I was hoping to get to Crimefest but, sadly, responsibilities have kept me away. Which is a shame, because it all looks tremendously exciting. If you’re there, I hope you’re making the most of the panels, conventions and workshops. I’ll see you there next year.
However, if you’re sitting around the house this weekend wondering how to fill your hours, you could do worse than to start watching The Americans, which is on ITV at 10pm, Saturday night.
It’s has a terrific conceit. Check out the blurb, comrade:
In 1981, Philip and Elizabeth Jennings (Matthew Rhys and Keri Russell) are undercover Soviet intelligence agents from the secretive Directorate S of the KGB sent to the U.S. 15 years ago to work deep cover in Washington, D.C.
Their assumed identities are a married couple who run a travel agency, and even their own children Paige (Holly Taylor) and Henry (Keidrich Sellati) do not know their secret. Before coming to the U.S., they were instructed not to share their personal lives with each other. The Jennings become stuck with Timochev, a Soviet defector they had abducted to send back to the Soviet Union.
Meanwhile, FBI Counter-Intelligence Agent Stan Beeman (Noah Emmerich) has moved in across the street with his family. Philip and Elizabeth must figure out what to do with Timochev, who remains locked in the trunk of their car, while they contemplate whether or not Beeman’s arrival is a coincidence.

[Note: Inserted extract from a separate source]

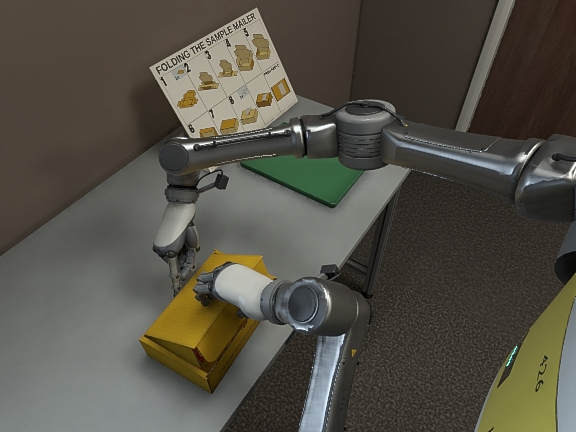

I’ve been looking forward to this coming to UK screens for a good while now. The reviews in the US have been tremendous — and the good news is, it’s been recommissioned for a second series.
The Americans was created by a former CIA man called Joe Weisberg, who, as a former agent, must run his scripts past the agency. It’s inspired by the so-called Illegals Program, when a network of deep-cover Russian agents were rounded up by the FBI in 2010. One pair of sleeper agents cohabited and even had children to maintain their cover in suburban New Jersey.

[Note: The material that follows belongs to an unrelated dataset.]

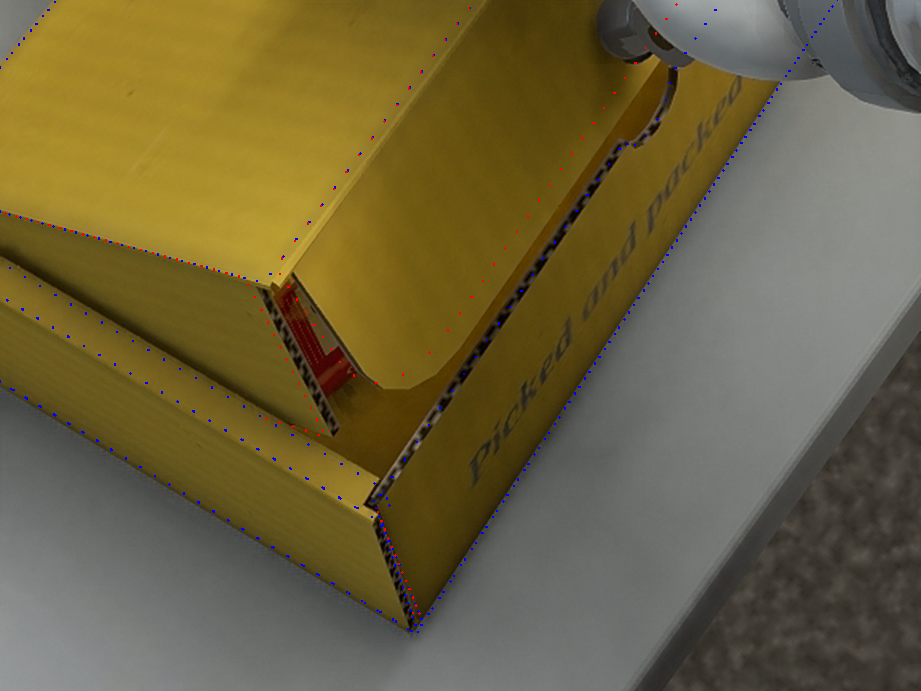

There are also some interesting crime thriller movie releases out this week that you may feel worthy of your patronage.
Blood is the kind of gritty thriller us Brits do rather well, and it’s got a top-notch cast. Paul Bettany proved he could do dark and conflicted in the movie version of Mellis and Scinto’s terrific play Gangster No. 1. In Blood he’s joined by Stephen Graham – Capone in Boardwalk Empire, of course – and Mark Strong, who’s appeared in any number of thrillers. Oh, and Brian Cox is in it, too. That’s a good cast by anybody’s standards.
Blood is the story of two policemen brothers who investigate a crime they themselves have committed.
In Everybody Has A Plan, Viggo Mortensen stars as a man, bored with his own life, who takes on his twin brother’s identity — and gets mixed up with his brother’s criminal friends. The film is Argentinian – Mortensen spent his early childhood there and can speak fluent Argentinian Spanish. We like Mr Mortensen, don’t we, for his terrifically intense performances in Eastern Promises, The Road and A History of Violence. He’s also a musician, artist and photographer, and has been known to immensely lovely hair.
One of those home-invasion movies, The Purge also has a really good idea at its core. In an America wracked by escalating crime, the government sanctions a night in which anybody can commit any crime. Ethan Hawke and Lena Headey pay a couple who let a stranger into their house – as you naturally would on an evening when psychopaths and killers roam the streets.
Oh, dear — people in masks. They always give me the shivers.